A few news outlets resurfaced the ad, and we have it here: The black-and-white spot features a mad scientist, the now-first lady and the Aflac duck. No spoilers, but let's just say a Frankenstein-like experiment goes wrong.

Just briefly:

Cheap & cheerful: Struggling H&M is trying something new: a bargain-basement type outlet called "Afound." The first will open in Sweden this year, Quartz says, adding, "H&M's move is somewhat unusual in that H&M, itself a fashion brand, will be selling clothes from other labels."

"Disrespectful to chickens": The most-complained-about ad in the U.K. last year was a KFC ad by Mother London that featured a chicken dancing to DMX's "X Gon' Give It to Ya," according to the Advertising Standards Authority (ASA) annual list, as reported by The Guardian.

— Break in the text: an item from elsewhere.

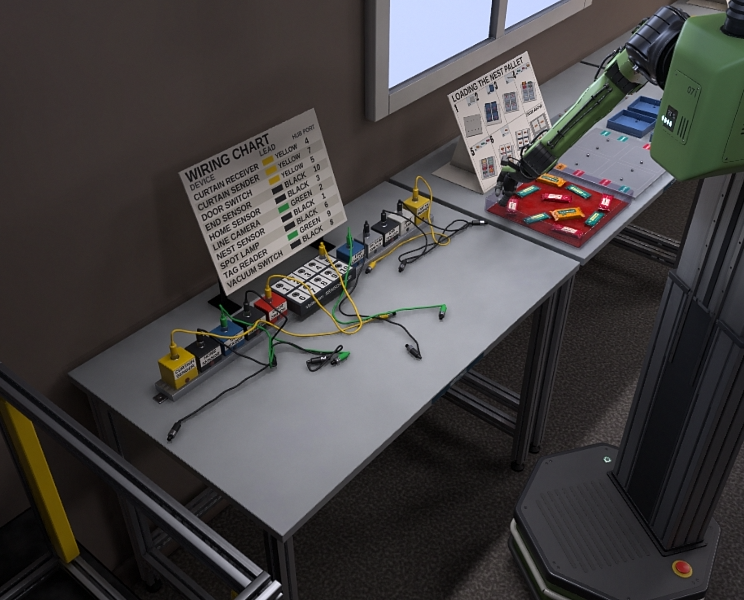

The Guardian says people complained to the ASA that the ad was "disrespectful to chickens and distressing for vegetarians, vegans and children".

5 percent: Pandora, the streaming service, is laying off 5 percent of its workforce "as it switches to new services automating some of its advertising and marketing," TechCrunch reports.

A cool $3 billion: Fox signed a deal to become broadcast partner of the NFL's "Thursday Night Football" package, beating out CBS and NBC. Ad Age's Anthony Crupi's sources say the five-year deal has a $3 billion price tag.

Interesting: YouTube TV signed a deal for exclusive rights to games with a new Major League Soccer team in L.A., called the Los Angeles Football Club, Variety says. The report says it's "the first time a streaming service of any kind has made such a deal with a U.S. pro sports team instead of a TV alternative." The team's owners include Magic Johnson, Will Ferrell and Peter Guber.

Number of the day: Twitter has let 1.4 million people know they saw propaganda from Russian trolls during the 2016 U.S. presidential election, Recode reports.

Creativity pick of the day: Nike Korea released a rap video, and it's riveting. It's by Wieden & Kennedy Tokyo, and is a collaboration with rapper Jay Park. It features unusual feats of athleticism in a wintry, snowy Seoul–just in time for the 2018 Winter Olympics. Watch it here.